MPs repudiam PEC 65 relatada por Maggi

Com o objetivo de esclarecer e conclamar a sociedade para reflexão sobre a gravidade e irreversíveis impactos ambientais que podem acontecer com a possível aprovação da PEC nº 65/2012 os procuradores-gerais de Justiça do Norte e Mato Grosso expediram nota pública de repúdio a essa proposta que violenta os princípios de proteção ambiental guardados na Constituição do Brasil. A divulgação da nota ocorreu durante 1º Encontro de Trabalho de procuradores-gerais da região Norte e Mato Grosso, ocorrida no edifício-sede do MPPA, em Belém, no dias 27, 28 e 29 de maio.

A PEC 65/2012  foi aprovada pela Comissão de Constituição e Justiça do Senado Federal no dia 27. De autoria do senador Acir Gurgacz (PDT-RO) e relatada pelo senador Blairo Maggi (PR-MT), ela estabelece que, a partir de simples apresentação de um Estudo de Impacto Ambiental (EIA) pelo empreendedor, nenhuma obra poderá mais ser suspensa ou cancelada. Na prática, isso significa que o processo de licenciamento ambiental, que analisa se um empreendimento é viável ou não a partir dos impactos socioambientais que pode gerar, deixa de existir.

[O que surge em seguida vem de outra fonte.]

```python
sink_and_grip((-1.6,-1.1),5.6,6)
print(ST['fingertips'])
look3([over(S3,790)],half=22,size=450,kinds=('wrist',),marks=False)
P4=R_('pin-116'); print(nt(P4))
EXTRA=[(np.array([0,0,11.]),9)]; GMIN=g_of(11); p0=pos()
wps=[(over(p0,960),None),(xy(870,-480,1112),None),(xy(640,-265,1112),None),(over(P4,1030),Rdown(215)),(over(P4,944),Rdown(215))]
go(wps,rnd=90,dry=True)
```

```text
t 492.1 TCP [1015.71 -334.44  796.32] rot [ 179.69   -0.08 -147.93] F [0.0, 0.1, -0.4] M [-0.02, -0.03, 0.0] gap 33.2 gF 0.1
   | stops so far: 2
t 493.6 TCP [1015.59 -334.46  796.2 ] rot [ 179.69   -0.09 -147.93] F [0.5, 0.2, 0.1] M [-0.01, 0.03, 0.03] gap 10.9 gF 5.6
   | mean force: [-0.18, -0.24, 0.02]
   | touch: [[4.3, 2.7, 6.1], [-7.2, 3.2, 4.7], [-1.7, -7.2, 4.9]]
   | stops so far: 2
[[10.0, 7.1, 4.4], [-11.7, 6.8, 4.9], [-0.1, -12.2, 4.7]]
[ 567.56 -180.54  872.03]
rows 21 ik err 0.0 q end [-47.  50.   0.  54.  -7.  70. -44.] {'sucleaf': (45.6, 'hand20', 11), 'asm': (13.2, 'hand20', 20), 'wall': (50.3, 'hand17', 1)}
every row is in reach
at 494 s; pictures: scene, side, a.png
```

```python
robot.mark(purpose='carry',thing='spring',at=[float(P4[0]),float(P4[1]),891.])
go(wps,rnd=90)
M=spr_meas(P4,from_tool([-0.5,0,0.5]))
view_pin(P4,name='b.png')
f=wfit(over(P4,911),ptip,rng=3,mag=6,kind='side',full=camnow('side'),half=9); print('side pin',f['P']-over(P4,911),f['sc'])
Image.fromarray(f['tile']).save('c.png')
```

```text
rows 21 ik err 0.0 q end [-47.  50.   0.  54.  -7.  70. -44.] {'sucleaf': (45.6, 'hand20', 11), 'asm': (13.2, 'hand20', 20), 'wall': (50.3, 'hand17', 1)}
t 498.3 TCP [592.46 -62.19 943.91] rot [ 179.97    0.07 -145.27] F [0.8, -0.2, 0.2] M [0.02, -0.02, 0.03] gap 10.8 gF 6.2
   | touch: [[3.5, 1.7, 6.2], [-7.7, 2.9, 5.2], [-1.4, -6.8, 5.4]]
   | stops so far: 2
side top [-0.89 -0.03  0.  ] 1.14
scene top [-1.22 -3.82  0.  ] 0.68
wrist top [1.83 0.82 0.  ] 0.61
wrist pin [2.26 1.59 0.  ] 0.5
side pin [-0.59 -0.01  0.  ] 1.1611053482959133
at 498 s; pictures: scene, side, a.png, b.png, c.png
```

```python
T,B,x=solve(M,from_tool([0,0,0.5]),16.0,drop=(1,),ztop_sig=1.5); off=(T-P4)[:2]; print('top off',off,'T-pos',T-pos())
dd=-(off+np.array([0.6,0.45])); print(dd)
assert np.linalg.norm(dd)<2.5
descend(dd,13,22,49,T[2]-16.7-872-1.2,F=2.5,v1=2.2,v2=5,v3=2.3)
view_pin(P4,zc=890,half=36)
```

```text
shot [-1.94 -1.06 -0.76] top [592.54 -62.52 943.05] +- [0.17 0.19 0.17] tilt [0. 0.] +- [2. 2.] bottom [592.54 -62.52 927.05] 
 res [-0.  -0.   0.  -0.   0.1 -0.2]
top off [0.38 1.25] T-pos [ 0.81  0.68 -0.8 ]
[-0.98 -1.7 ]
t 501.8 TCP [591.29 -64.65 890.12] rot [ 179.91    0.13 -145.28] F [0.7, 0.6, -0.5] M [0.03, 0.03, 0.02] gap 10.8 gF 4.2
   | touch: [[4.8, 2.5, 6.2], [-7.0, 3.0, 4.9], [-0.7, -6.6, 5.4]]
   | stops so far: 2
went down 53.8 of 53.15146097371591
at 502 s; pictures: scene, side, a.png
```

O licenciamento ambiental, seja ele feito pelo Ibama ou por órgãos estaduais, estabelece que qualquer empreendimento tem que passar por três etapas de avaliação técnica. A primeira delas é verificar a viabilidade da obra, para isso é preciso realizar estudos de impacto e pedir sua licença prévia ambiental. Este documento estabelece, inclusive, quais serão as medidas compensatórias que a empresa terá de executar para realizar o projeto. Depois de receber a licença prévia, a segunda etapa é obter uma licença de instalação, que permite o início efetivo da obra, processo que também é monitorado e que pode resultar em novas medidas condicionantes. Na terceira e última etapa, é dada a licença de operação que, autoriza a utilização do empreendimento. O que a PEC 65/2012 faz é ignorar essas três etapas.

De acordo com a nota expedida pelo MP, a PEC representa uma “violação aos princípios fundamentais do direito ao meio ambiente ecologicamente equilibrado e ao princípio da dignidade da pessoa humana. Sem a devida presença das instituições de controle, aumenta-se o risco de pescadores, agricultores, populações tradicionais, flora e fauna sofrerem impactos irreversíveis com a instalação das obras”.

Na nota o MP deixa claro que “o Ministério Público não é contra a execução de obras, desde que as mesmas estejam em consonância com os princípios do direito ambiental e às diretrizes do desenvolvimento sustentável. Caso contrário, todos sofreremos as consequências, como já estamos sofrendo, de empreendimentos autorizados em desacordo à legislação ambiental”.

A nota encerra destacando que a proposta está “divorciada da vontade popular, sendo necessário o efetivo esclarecimento das consequências práticas e da perda das garantias de controle atualmente existente na legislação ambiental, como a realização de consulta à sociedade e aos órgãos de proteção ao meio ambiente”.